While I have not conducted scientific polling on the topic, my direct interaction with fans suggests they find the concept of bowl opt-outs from a team’s postseason highly frustrating.

From the UK perspective, the opt-outs last season by starting quarterback Will Levis and star running back Christopher Rodriguez pretty much assured UK had no chance to beat Iowa in the Music City Bowl before the Wildcats even showed up in Nashville — and lost 21-0.

Yet players acting on their perceived professional self-interests are hardly the biggest factor that have destabilized and de-emphasized the college football bowl season. That process began long before players started exercising their rights not to play.

Clemson linebacker Jeremiah Trotter Jr. returns a second-quarter interception for a touchdown in the Tigers’ 31-23 win over Notre Dame on Nov. 4. Trotter has decided not play against Kentucky in the TaxSlayer Gator Bowl.
Clemson linebacker Jeremiah Trotter Jr. returns a second-quarter interception for a touchdown in the Tigers’ 31-23 win over Notre Dame on Nov. 4. Trotter has decided not play against Kentucky in the TaxSlayer Gator Bowl.

It has long been common for coaches to leave their teams for different jobs before their bowl game has been played.

For that matter, it is not uncommon for a university to fire a coach before its team plays in a bowl.

Duke’s impending bowl eligibility did not stop Mike Elko from exiting for Texas A&M. It is assistant Trooper Taylor who will lead the Blue Devils against Jon Sumrall and Troy in the Birmingham Bowl.

Heck, had the Aggies’ coaching search interaction with UK’s Stoops turned out differently, it might be the Wildcats with an interim head man for the current bowl season.

Given that the coaches and the colleges have so long treated the bowl games in a cavalier manner, can you really blame the players for doing likewise?

From the fan perspective, how unsatisfying it feels when your team cannot get to the end of its season with its roster intact simply underscores how special it was for Kentucky during its four-year postseason win streak (2018-2021) when the Wildcats’ NFL-bound star players kept opting in for their bowls.

Josh Allen, Benny Snell, Mike Edwards and Co. all played in UK’s Citrus Bowl win over Penn State following the 2018 season.
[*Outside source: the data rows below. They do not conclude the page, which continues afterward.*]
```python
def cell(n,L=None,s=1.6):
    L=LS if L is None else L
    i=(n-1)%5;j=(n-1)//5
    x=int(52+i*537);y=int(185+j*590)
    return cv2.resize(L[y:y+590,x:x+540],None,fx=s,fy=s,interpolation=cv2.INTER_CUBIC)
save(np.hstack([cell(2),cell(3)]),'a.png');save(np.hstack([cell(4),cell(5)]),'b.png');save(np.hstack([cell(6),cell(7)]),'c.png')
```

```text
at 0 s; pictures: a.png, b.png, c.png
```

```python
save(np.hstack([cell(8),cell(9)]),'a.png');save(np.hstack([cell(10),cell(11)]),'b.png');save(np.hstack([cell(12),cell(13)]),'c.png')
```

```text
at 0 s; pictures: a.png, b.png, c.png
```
The following year, Lynn Bowden declared for the draft but played (brilliantly) for Kentucky in its Belk Bowl victory over Virginia Tech.

Even when UK took a 4-6 record into its Gator Bowl matchup with North Carolina State after the coronavirus-impacted 2020 season, soon-to-be NFL first-round draft choice Jamin Davis helped the Cats win against the Wolfpack with strong play at linebacker.

Only months before he would be drafted by the New York Giants, wideout Wan’Dale Robinson starred for Kentucky when it rallied to defeat Iowa in the Citrus Bowl that followed the 2021 season.

Given the realities of the current football landscape, it was inevitable that the UK football program would eventually be impacted by opt-out culture.

One should not think less of players who opt out. But when one of your team’s stars opts in to a bowl as an NFL draft-eligible player, you should create a special place in your affections for him.

You should also fervently hope, even pray, that opt in players don’t get hurt while “bowling.”